O movimento do Largo da Batata (Batata Precisa de Você realiza ações culturais e de revitalização do Largo, na capital paulista, desde janeiro de 2014) é uma apropriação do espaço público, da praça cívica. Não é à toa que os atos de protestos são tão vinculados àquele espaço. É uma onda que representa o movimento para pertencermos às regiões que frequentamos.

Movimentos assim não transformam só o espaço, mas as pessoas. Em 2010 realizei o trabalho Memória da Paisagem do Largo da Batata, que ainda considero atual porque mexe com a memória. No meu caso, no trabalho com memória urbana utilizo a linguagem do desenho.

Cinema em construção

É um trabalho horizontal e precisa ter um maestro, no caso, o diretor.

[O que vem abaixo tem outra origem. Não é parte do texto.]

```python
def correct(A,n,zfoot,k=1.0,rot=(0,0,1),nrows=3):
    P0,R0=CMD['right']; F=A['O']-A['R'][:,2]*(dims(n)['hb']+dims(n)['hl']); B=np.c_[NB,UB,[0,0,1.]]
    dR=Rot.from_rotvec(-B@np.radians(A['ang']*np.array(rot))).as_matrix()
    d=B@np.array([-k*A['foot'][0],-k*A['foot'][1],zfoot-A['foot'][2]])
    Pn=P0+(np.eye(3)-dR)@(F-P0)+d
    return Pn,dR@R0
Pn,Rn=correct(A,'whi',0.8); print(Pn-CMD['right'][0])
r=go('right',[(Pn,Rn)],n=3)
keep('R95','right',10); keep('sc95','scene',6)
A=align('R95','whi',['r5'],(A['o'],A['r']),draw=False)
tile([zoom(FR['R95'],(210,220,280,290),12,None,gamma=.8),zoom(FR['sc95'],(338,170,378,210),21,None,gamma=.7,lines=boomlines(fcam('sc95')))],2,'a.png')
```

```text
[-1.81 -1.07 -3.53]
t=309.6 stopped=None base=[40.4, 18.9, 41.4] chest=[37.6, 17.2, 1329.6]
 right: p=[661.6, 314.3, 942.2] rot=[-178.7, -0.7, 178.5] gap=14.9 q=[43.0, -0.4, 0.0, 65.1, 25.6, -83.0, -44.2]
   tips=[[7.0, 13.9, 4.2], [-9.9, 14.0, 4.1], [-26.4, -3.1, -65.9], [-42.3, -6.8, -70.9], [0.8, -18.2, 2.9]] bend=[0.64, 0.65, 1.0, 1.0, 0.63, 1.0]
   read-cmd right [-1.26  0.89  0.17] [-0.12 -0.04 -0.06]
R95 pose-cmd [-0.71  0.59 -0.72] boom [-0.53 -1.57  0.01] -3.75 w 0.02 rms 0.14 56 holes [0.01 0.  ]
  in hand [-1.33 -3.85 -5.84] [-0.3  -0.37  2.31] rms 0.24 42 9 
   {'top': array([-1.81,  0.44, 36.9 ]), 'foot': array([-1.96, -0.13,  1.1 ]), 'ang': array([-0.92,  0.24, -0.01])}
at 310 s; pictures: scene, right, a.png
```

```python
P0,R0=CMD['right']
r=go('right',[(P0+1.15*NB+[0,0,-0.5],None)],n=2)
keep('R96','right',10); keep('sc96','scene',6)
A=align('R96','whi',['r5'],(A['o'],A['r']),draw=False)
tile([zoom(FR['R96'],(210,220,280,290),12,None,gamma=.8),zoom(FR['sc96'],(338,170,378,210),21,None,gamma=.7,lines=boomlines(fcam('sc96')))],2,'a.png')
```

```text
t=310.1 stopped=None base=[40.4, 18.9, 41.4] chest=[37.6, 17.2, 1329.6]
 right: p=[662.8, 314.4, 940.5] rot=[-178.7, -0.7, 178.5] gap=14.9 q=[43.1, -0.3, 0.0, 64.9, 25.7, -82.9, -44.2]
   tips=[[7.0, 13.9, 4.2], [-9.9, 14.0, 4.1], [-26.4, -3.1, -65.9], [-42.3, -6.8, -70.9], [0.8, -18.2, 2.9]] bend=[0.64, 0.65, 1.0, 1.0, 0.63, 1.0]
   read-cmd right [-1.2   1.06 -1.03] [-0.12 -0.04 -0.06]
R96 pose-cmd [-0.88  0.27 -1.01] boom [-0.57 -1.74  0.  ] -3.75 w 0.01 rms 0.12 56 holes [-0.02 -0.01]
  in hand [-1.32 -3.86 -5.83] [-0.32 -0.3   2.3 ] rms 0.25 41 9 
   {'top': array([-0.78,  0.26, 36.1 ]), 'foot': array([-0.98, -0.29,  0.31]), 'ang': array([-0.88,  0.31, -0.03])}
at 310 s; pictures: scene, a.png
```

Ele desempenha uma função agregadora que o diferencia do roteirista, do diretor de arte. Um filme não acontece sem a parceria da equipe. É parecido com uma banda de música.

Em especial sobre a direção de arte, é difícil ler uma crítica que a aborde. Adoraria ler uma que contemplasse a direção de arte, a fotografia, a edição de som. As análises ficam restritas à figura do diretor, do ator, o que reduz reflexões importantes para a evolução do cinema. Seria incrível ampliar a noção das várias etapas envolvidas no cinema.

Por exemplo, no filme Era o Hotel Cambridge [dirigido por Eliane Caffé, do qual Carla é responsável pela direção de arte], percebi quanto a etapa da pré-produção pode se comunicar com a arquitetura. Geralmente focamos na produção, ou seja, no filme pronto, mas as etapas que antecedem a filmagem são inspiradoras.

Nesse filme envolvemos na pré-produção a Escola da Cidade (escola de arquitetura de São Paulo), porque ele aconteceu dentro de uma ocupação. Decidimos que filmaríamos na ocupação Cambridge e, como dou aula na Escola da Cidade, sei quanto o tema da habitação é relevante numa escola de arquitetura. Por isso, resolvi fazer com que os alunos participassem dessa etapa. Fizemos um acordo: a escola daria o desenho da direção de arte e a equipe executaria esse desenho, o que abriu possibilidades inovadoras de trabalho.

Percebi quanto o cinema poderia estar atrelado à arquitetura. O cinema hoje em dia é tão independente tecnologicamente que permite a abertura de diferentes frentes de atuação, nas quais trabalhamos com mais criatividade.